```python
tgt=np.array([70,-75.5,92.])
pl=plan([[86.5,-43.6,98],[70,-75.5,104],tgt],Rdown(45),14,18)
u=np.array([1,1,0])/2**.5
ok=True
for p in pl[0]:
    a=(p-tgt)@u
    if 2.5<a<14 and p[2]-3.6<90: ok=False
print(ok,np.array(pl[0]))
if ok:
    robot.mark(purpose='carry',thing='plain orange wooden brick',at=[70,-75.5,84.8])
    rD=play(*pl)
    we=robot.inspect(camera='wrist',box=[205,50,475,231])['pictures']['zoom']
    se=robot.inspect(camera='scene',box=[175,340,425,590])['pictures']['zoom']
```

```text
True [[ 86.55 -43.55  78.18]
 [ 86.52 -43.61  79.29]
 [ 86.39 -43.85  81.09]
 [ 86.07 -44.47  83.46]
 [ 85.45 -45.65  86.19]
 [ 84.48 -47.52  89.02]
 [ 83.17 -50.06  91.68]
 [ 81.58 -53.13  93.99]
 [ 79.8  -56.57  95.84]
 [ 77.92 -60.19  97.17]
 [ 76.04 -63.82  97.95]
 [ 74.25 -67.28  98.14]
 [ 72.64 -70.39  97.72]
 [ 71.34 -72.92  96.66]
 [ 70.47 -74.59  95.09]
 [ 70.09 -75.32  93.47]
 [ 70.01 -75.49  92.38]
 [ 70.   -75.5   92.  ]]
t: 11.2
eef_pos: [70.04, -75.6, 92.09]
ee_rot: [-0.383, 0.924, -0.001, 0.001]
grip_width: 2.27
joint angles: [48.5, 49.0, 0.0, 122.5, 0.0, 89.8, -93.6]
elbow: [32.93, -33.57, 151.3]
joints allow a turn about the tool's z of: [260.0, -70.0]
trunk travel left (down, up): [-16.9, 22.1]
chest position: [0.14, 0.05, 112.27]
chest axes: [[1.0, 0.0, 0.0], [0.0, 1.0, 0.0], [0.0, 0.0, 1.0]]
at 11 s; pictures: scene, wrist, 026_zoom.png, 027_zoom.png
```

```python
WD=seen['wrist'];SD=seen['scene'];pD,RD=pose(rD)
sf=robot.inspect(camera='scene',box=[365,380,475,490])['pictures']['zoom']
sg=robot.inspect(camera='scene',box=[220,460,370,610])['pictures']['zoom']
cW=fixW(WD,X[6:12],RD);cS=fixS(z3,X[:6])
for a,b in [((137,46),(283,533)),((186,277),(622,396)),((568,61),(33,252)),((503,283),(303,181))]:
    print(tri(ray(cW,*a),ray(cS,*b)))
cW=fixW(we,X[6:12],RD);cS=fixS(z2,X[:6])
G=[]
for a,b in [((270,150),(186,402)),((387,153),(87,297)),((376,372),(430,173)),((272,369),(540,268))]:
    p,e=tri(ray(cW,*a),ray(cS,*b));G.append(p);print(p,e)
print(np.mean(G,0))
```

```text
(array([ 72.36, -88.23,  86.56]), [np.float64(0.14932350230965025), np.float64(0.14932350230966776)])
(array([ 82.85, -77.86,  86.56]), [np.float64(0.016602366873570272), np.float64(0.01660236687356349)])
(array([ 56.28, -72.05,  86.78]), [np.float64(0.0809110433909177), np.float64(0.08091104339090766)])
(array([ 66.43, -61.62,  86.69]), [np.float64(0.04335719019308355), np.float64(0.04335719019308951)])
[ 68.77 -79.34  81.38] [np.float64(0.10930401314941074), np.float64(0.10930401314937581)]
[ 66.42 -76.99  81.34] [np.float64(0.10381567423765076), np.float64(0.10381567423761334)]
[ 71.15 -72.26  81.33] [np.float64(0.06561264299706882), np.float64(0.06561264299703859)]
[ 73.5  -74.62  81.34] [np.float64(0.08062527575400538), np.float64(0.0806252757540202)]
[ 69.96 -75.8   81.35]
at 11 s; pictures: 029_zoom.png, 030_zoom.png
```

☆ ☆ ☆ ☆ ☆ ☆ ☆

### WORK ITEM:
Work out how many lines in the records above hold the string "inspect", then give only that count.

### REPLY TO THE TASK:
4